In the foregoing description, the recording electrodes are energized by 
voltage pulses applied thereto. Alternatively, the recording electrodes 
may be energized by current pulses supplied thereto. FIG. 13 shows an 
embodiment for energizing the recording electrodes by current pulses. The 
embodiment shown in FIG. 13 differs from the embodiment shown in FIG. 4 
only in the configuration of the head driving circuit 14 in which constant 
current generating circuits 22 are connected between the respective 
collector terminals of the switching transistors 16 and the recording 
electrodes 10a through 10h, respectively.
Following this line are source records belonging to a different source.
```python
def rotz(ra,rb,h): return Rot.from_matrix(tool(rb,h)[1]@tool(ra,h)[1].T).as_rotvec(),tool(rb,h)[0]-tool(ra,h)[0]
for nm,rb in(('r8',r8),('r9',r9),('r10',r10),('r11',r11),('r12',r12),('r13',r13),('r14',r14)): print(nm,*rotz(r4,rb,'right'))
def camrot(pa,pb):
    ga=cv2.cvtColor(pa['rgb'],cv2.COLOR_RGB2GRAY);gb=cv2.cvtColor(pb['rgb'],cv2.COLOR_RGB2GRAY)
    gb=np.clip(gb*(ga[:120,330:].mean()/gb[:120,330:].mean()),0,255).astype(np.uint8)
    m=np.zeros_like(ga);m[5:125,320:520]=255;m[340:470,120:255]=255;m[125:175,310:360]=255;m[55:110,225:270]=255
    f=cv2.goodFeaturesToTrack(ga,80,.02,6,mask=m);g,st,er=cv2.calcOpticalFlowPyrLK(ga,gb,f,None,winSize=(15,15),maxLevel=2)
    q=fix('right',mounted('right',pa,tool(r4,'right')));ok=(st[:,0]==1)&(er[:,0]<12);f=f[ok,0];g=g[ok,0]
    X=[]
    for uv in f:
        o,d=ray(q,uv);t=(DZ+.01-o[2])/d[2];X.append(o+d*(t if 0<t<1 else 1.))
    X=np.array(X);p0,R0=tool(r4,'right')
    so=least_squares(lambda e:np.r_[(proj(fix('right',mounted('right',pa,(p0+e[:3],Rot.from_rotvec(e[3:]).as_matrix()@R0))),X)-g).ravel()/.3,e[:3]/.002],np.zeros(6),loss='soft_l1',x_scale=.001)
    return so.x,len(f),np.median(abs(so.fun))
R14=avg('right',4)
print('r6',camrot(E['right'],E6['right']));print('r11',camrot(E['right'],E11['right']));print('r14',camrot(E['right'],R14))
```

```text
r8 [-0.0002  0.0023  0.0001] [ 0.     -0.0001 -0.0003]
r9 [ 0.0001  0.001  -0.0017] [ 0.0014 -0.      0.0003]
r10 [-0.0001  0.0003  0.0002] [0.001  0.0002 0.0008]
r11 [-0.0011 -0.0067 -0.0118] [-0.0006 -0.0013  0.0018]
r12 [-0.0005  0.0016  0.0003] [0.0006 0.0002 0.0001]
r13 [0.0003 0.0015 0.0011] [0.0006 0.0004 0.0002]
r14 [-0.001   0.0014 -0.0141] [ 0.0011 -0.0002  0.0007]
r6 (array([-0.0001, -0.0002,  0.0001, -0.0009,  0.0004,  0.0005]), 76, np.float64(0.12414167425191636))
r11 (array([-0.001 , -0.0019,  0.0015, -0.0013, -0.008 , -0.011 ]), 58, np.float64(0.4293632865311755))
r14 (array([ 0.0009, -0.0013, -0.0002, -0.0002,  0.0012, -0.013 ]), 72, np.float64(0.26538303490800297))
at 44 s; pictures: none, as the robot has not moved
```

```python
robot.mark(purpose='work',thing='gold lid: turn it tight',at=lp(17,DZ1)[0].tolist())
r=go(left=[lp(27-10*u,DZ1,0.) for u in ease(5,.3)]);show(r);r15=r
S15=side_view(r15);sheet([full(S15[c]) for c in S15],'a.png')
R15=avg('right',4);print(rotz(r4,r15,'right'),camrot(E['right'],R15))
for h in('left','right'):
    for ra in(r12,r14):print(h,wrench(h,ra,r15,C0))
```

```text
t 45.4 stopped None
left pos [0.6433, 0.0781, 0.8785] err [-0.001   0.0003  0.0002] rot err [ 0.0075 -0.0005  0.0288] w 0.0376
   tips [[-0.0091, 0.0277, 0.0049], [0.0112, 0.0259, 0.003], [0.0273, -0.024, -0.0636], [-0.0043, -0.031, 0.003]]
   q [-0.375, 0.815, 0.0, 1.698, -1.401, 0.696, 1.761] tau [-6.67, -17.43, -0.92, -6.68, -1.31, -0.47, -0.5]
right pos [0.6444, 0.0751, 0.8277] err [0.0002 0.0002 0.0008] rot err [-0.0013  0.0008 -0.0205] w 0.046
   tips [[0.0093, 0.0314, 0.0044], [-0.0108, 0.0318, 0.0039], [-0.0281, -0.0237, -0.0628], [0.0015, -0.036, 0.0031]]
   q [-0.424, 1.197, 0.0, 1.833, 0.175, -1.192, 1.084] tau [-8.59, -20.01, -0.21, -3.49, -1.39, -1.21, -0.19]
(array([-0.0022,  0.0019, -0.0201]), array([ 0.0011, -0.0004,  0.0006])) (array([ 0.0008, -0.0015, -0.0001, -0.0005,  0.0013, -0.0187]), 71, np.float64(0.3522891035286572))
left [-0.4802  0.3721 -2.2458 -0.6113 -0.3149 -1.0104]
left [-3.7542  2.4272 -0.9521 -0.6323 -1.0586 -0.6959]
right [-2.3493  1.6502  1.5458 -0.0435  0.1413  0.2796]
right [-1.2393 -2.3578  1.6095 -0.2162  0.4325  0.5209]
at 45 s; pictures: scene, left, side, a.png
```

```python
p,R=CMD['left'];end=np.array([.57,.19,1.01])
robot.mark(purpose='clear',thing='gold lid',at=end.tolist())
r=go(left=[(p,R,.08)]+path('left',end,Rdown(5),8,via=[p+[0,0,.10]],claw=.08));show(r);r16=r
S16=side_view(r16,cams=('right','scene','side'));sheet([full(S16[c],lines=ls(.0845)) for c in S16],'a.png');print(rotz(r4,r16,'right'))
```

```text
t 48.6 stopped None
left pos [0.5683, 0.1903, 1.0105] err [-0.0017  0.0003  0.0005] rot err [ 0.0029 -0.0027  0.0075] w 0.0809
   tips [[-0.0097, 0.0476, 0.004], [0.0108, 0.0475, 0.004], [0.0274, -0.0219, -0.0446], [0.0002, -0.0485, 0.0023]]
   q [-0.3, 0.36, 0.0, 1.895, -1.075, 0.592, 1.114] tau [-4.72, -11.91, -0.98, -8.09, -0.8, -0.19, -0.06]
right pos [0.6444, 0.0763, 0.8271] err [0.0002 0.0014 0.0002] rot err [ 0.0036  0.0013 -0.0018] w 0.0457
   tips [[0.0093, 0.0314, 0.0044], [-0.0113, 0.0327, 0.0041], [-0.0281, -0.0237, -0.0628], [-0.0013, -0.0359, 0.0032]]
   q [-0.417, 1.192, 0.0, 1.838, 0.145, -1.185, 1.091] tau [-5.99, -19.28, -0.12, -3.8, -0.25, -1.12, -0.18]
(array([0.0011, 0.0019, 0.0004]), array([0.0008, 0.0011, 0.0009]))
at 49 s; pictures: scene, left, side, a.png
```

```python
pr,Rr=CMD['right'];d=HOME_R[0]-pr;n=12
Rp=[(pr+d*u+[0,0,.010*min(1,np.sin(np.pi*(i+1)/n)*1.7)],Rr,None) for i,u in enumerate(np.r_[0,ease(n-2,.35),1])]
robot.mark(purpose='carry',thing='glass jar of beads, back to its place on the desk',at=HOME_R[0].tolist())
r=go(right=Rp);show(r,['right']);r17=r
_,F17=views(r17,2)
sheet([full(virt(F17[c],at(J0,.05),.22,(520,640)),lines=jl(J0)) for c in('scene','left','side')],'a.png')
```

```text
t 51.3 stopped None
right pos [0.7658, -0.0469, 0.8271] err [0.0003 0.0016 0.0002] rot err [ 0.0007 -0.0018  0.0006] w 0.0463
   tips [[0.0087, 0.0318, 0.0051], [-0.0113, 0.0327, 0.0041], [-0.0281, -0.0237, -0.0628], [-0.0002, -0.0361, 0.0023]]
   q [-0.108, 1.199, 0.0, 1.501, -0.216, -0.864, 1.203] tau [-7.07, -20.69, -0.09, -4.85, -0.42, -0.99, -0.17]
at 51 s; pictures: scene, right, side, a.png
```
Each of the constant current 
generating circuits 22 generates a constant current pulse corresponding to 
a voltage pulse applied thereto for energizing a recording electrode 
connected thereto. 
FIG. 14 shows an exemplary circuit arrangement of each of the constant 
current generating circuits 22. An input terminal 23 is connected to the 
collector terminal of corresponding one of the switching transistor 16. An 
output terminal 24 is connected to corresponding one of the recording 
electrodes 10a-10h. A resistor 25 is connected at one terminal to the 
input terminal 23 and at the other terminal to the emitter terminal of a 
transistor 26 and the inverting input terminal of an operational amplifier 
27. The non-inverting input terminal of the operational amplifier 27 is 
connected to a connection point of a zener diode 29 and a resistor 30 
which are connected in series between the input terminal 23 and the ground 
to keep constant the voltage at the connection point thereof. The output 
terminal of the operational amplifier 27 is connected via a resistor 28 to 
the base terminal of the transistor 26. The collector terminal of the 
transistor 26 is connected to the output terminal 24. The operational 
amplifier 27 operates to keep constant a voltage across the resistor 25 so 
that a constant current flows through the resistor 25 and the transistor 
26 to the output terminal 24 when a voltage pulse is applied to the input 
terminal 23. 
FIG. 15 shows an example of driving data for energizing the recording 
electrodes with the arrangement shown in FIG. 13. The normal pulses occur 
during the period T1. The specific pulses occur during the period T2 
delayed by T3 from the leading edge of the normal pulse so that the 
specific pulses overlap the normal pulses during the period T8. The length 
of T1 is equal to the length of T2. Thus, the timing difference T9 between 
the trailing edges of the normal and specific pulses is equal to the 
length of T3. In other words, the specific pulse may be regarded as such a 
pulse that is obtained by delaying the normal pulse by T3. The example 
shown in FIG. 15 is effective in the case that the relative position of 
the printing head to the resistive ribbon moves in the direction from the 
recording electrode side to the common electrode side. 
FIG. 16 shows a flow chart of a program executed in the MPU 20 for 
producing the driving pulses shown in FIG. 15. In step 100, the same data 
D as that shown in FIG. 6 is produced, i.e., data A="01111100" and data 
D="00111000". In step 601, data D is inverted to be a data H="11000111". 
In step 602, a logical AND operation of A.multidot.H is executed to obtain 
a data I=A.multidot.H="01000100". The MPU 20 outputs data D for the period 
T3 in step 700, data A for T8 in step 800, and data I for T9 in step 900.